Hanna Sola

Personal information
- Born: 16 February 1996 (age 30) Shumilino, Belarus
- Height: 1.71 m (5 ft 7 in)
- Weight: 71 kg (157 lb)

Sport

Professional information
- Sport: Biathlon
- Club: Belarus Club of Biathlon
- World Cup debut: 2015

World Championships
- Teams: 4 (2016, 2019–2021)
- Medals: 1 (0 gold)

World Cup
- Seasons: 4 (2015/16, 2018/19–)
- Individual victories: 1
- All victories: 1
- Individual podiums: 6
- All podiums: 10
- Overall titles: 0
- Discipline titles: 0

Medal record
World Championships
| Bronze medal – third place | 2021 Pokljuka | 7.5 km sprint |
European Championships
| Bronze medal – third place | 2019 Raubichi | Mixed Relay |
Youth World Championships
| Gold medal – first place | 2015 Raubichi | 3 × 6 km relay |

= Hanna Sola =

Belarusian biathlete (born 1996)

Hanna Sola (born 16 February 1996) is a Belarusian biathlete. She has competed in the Biathlon World Cup.

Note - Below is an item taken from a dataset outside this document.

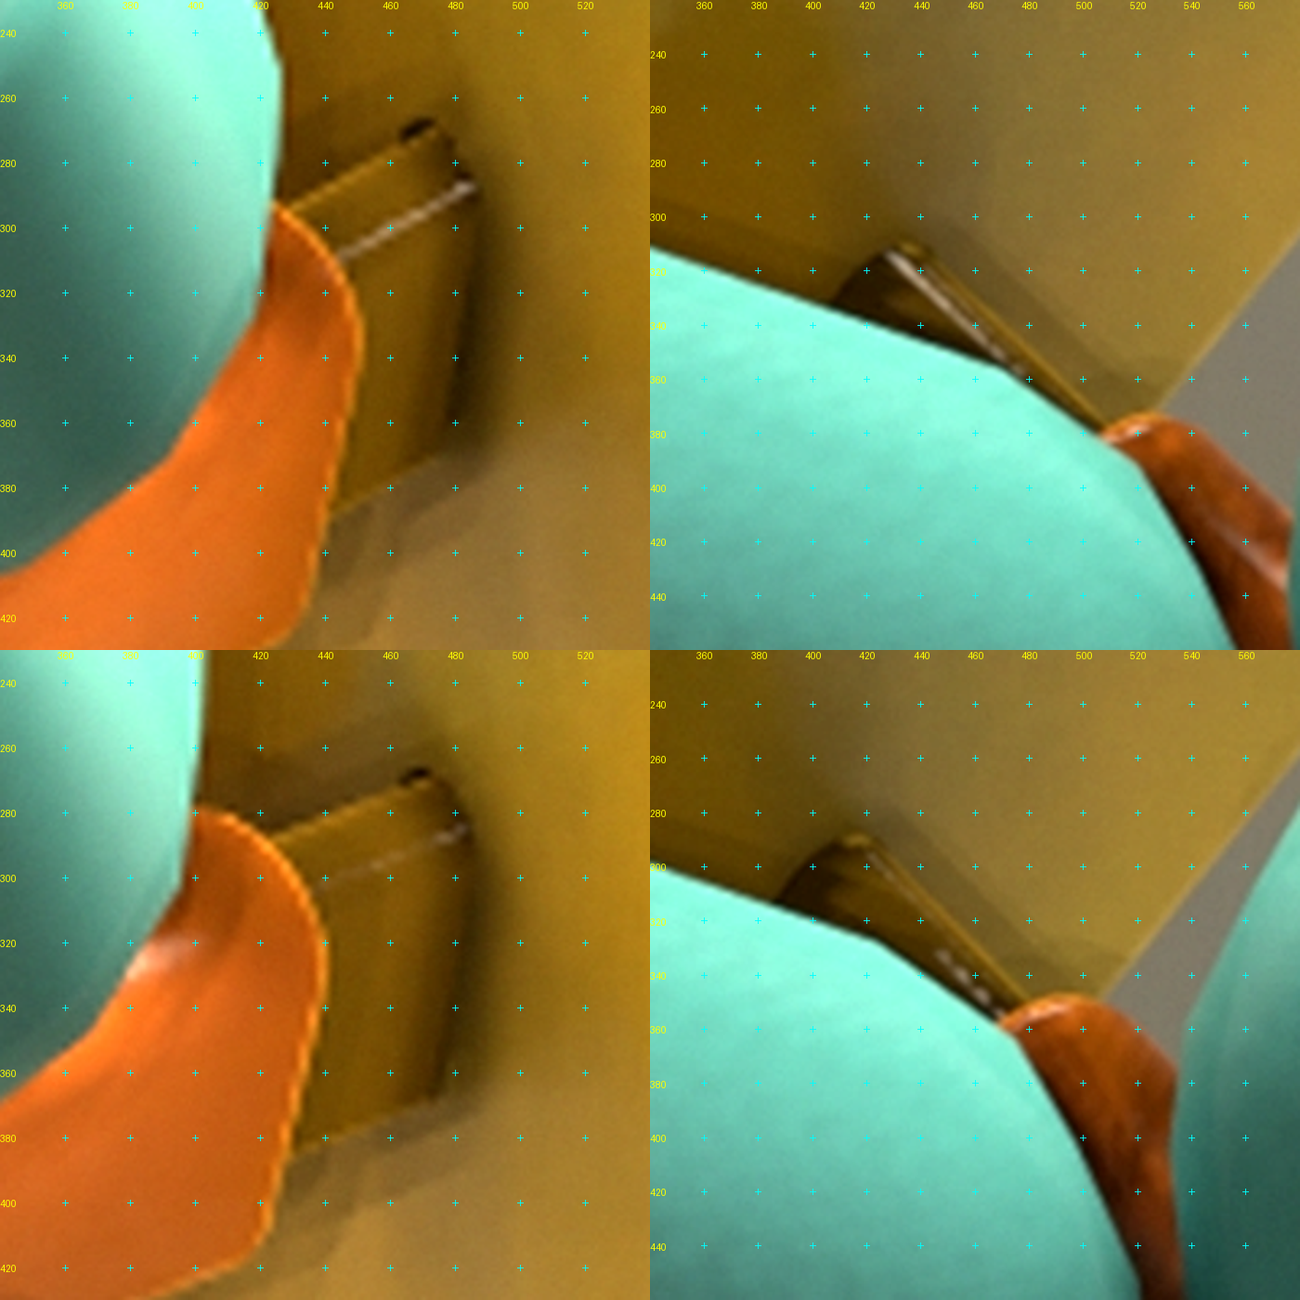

She won the bronze medal in the 7.5 km sprint at the Biathlon World Championships 2021 in Pokljuka.

==Biathlon results==
All results are sourced from the International Biathlon Union.

===Olympic Games===

| Event | Individual | Sprint | Pursuit | Mass start | Relay | Mixed relay |
|---|---|---|---|---|---|---|
| China 2022 Beijing | 54th | 26th | 4th | 10th | 13th | 6th |

===World Championships===
1 medal (1 bronze)

| Event | Individual | Sprint | Pursuit | Mass start | Relay | Mixed relay | Single Mixed relay |
|---|---|---|---|---|---|---|---|
| NOR 2016 Oslo | — | 77th | — | — | — | — | —N/a |
| SWE 2019 Östersund | — | — | — | — | — | 13th | 16th |
| ITA 2020 Antholz | 50th | 84th | — | — | 13th | — | 15th |
| SLO 2021 Pokljuka | 70th | Bronze | 26th | 30th | 4th | — | — |

- During Olympic seasons competitions are only held for those events not included in the Olympic program.
  - The single mixed relay was added as an event in 2019.